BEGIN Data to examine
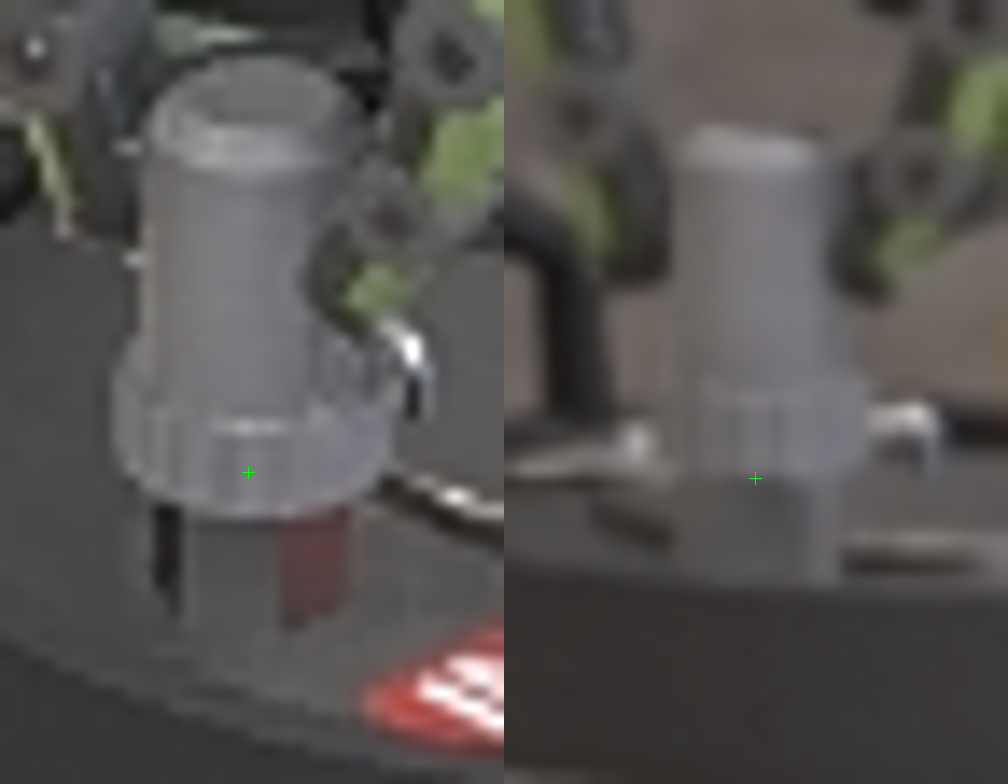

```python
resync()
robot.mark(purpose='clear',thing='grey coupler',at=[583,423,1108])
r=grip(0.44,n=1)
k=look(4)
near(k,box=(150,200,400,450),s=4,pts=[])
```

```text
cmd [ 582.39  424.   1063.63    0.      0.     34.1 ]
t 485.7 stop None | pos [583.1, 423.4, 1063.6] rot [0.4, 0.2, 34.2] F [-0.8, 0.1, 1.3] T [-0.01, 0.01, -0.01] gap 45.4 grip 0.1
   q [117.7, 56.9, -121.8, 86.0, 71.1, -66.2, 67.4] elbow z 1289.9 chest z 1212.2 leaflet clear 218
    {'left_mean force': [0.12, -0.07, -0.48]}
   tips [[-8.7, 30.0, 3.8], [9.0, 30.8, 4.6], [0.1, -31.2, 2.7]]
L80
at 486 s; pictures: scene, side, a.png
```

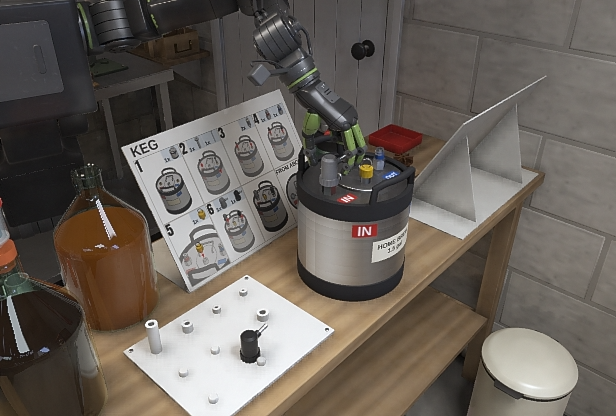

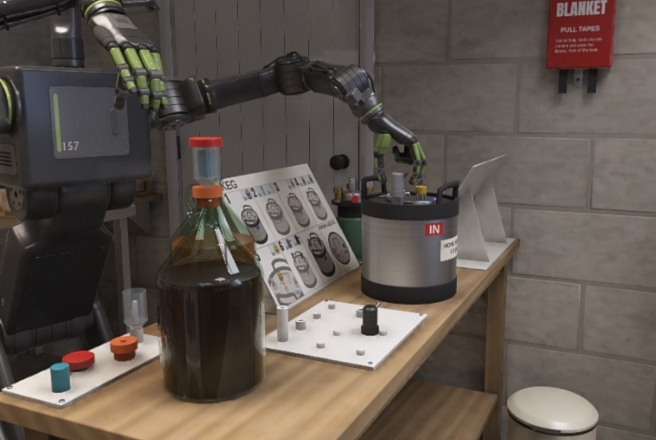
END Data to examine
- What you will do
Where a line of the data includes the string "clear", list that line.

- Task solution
robot.mark(purpose='clear',thing='grey coupler',at=[583,423,1108])
   q [117.7, 56.9, -121.8, 86.0, 71.1, -66.2, 67.4] elbow z 1289.9 chest z 1212.2 leaflet clear 218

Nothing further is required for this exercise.